Big Head Todd celebrates Robert Johnson at the century mark

Mike Cote //February 9, 2011//

Big Head Todd celebrates Robert Johnson at the century mark

Mike Cote //February 9, 2011//


BIG HEAD BLUES CLUB 100 Years of Robert Johnson (Ryko/Big Records)

If Robert Johnson had been around for his 80th birthday, he could have basked in the success of The Complete Recordings of Robert Johnson, the double-disc box set collecting nearly every master version and alternate take he recorded during those now-celebrated 1937 and 1937 sessions.

By 1990, when the Grammy-winning, platinum-selling collection was released, Johnson had fallen into obscurity once again. Now here he was again, those crudely recorded solo voice and guitar performances dusted off for the CD age – and the kind of adulation rivaling Jimi Hendrix.

Two decades later, musicians are still celebrating Johnson and finding new ways to express his songs. Witness Eric Clapton’s 2004 release Me and Mr. Johnson and this new release by Big Head Todd and the Monsters.

To celebrate Johnson’s 100th birthday, the Colorado rock band (who headline a show at Red Rocks this summer on June 11) revisited 10 of the early bluesman’s songs. And whether intended or not, the song list overlaps but does not duplicate Clapton’s tribute; unique to this set are performances of “Rambin’ on My Mind,” “Cross Road Blues,” “Preachin’ Blues” and “Sweet Home Chicago.”
The moniker “Big Head Blues Club” alludes to the expanded lineup. Guitarist and vocalist Todd Park Mohr, bassist Rob Squires, drummer Brian Nevin and keyboardist Jeremy Lawton enlisted blues icons B.B. King, Hubert Sumlin, Honeyboy Edwards and Charlie Musselwhite and younger upstarts Ruthie Foster, Cedric Burnside and Lightnin’ Malcolm.

Mohr performs “All My Love in Vain” solo, just how Johnson recorded it — voice and acoustic guitar. From their the collective takes more liberties: the funky organ grooves on “Come On In My Kitchen,” (featuring Musselwhite); the John Lee Hooker-vibe of “When You Gotta Good Friend” (featuring Foster and Sumlin); and the uptown version of “Cross Road Blues,” which bears more than a passing resemblance to “The Thrill is Gone” (featuring, of course, B.B. King.)

Although the Monsters do an exemplary job – the blues has always been at the heart of their sound – you have to give them special credit for tapping elder statesmen like 95-year-old Honey Boy Edwards to join the party. Edwards moans and wails with the band on “If I Had Possession Over Judgment Day” and closes the disc on a rough-edged duet with Charlie Musselwhite.


THE JAYHAWKS – Tomorrow the Green Grass: Legacy Edition and Hollywood Town Hall (American/Legacy)

That Tomorrow the Green Grass is getting the double-disc “deluxe” reissue treatment is more a testament to its beloved status in music circles than its sales record over the years.
By 1995, Jayhawks founders and principal songwriters Gary Louris and Mark Olson had already been toiling for several years perfecting their harmony-rich country rock when they crafted the album that should have been the Minnesota band’s commercial breakthrough.
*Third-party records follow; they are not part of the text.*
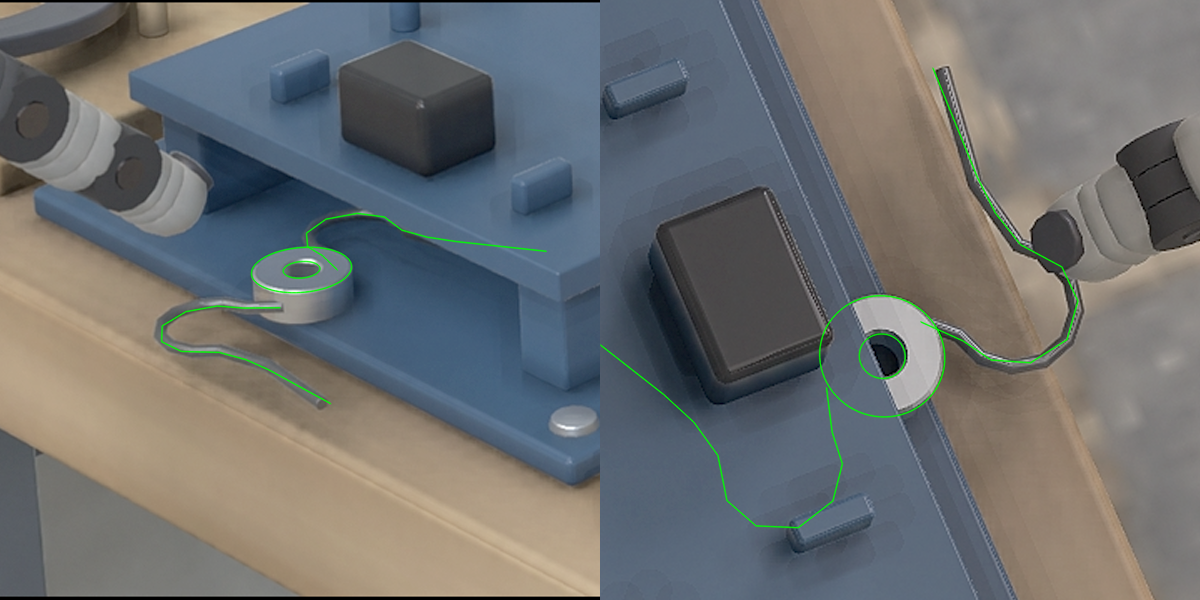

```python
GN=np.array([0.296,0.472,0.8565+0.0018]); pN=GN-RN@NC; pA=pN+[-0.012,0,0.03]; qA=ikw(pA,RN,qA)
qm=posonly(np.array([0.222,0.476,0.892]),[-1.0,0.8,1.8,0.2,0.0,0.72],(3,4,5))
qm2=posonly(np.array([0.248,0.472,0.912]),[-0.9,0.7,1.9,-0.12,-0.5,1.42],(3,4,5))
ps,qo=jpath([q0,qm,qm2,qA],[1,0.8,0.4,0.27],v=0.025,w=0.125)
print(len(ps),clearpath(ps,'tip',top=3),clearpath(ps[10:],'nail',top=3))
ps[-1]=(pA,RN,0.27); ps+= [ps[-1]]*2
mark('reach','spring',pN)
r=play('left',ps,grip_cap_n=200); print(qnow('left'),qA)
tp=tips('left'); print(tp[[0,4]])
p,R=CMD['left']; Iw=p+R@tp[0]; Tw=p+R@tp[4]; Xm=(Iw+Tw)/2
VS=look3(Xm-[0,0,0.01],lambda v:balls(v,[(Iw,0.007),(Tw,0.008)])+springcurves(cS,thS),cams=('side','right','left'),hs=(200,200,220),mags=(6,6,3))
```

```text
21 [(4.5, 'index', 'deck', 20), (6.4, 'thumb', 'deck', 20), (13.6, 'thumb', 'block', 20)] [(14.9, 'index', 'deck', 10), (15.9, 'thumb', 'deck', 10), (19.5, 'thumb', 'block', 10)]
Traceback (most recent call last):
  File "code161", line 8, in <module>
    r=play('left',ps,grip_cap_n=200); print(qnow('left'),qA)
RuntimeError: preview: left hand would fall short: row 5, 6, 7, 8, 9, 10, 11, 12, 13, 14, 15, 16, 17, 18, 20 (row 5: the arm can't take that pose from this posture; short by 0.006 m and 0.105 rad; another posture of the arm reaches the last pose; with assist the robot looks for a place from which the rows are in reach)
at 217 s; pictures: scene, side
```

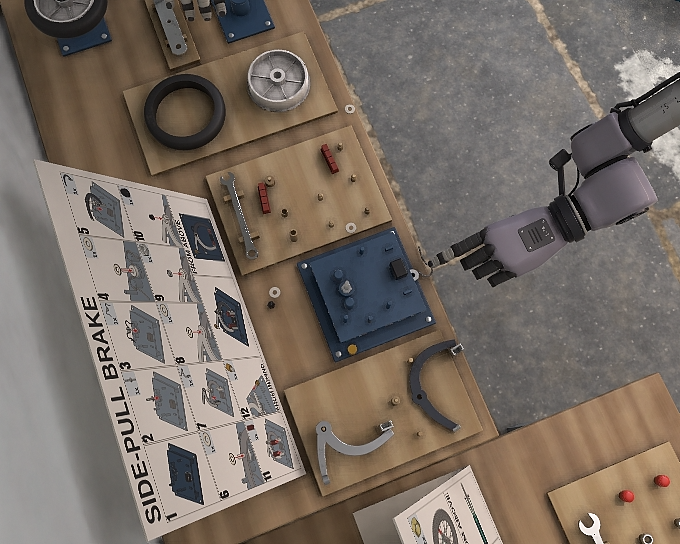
The critical kudos alone were not enough for Olson, who left the band when it became clear the Jayhawks weren’t about to graduate to headline status anytime soon.

Why the bittersweet ballad “Blue” — the pinnacle of the Louris/Olson songwriting and vocal harmony blend — never caught on with radio remains a mystery. The album was brimming with gems: the gently rocking “Miss Williams’ Guitar” (Olson’s tribute to his girlfriend and future wife, singer-songwriter Victoria Williams ); the clever reinvention of the Grand Funk ’70s hit “Bad Time.”
The original 13-song album is boosted by five unreleased outtakes and B-sides on disc one. The second disc features 18 previously released demos, composed mainly of songs the duo had been developing at the time, a hint at greatness that would go unrealized but worthy of unearthing in their own right.

More than 15 years later, Olson and Louris are performing again and working on a new Jayhawks album after releasing Ready for the Flood as a duo in 2009. For now Jayhawks fans can rediscover the peak of their partnership.

Also reissued and expanded: Hollywood Town Hall, the band’s 1993 major label debut, a disc nearly as strong as Grass, featuring the near-hit “Waiting for the Sun” (featuring Heartbreakers keyboardist Benmont Tench); the honky-tonk inspired “Two Angels” and five bonus tracks.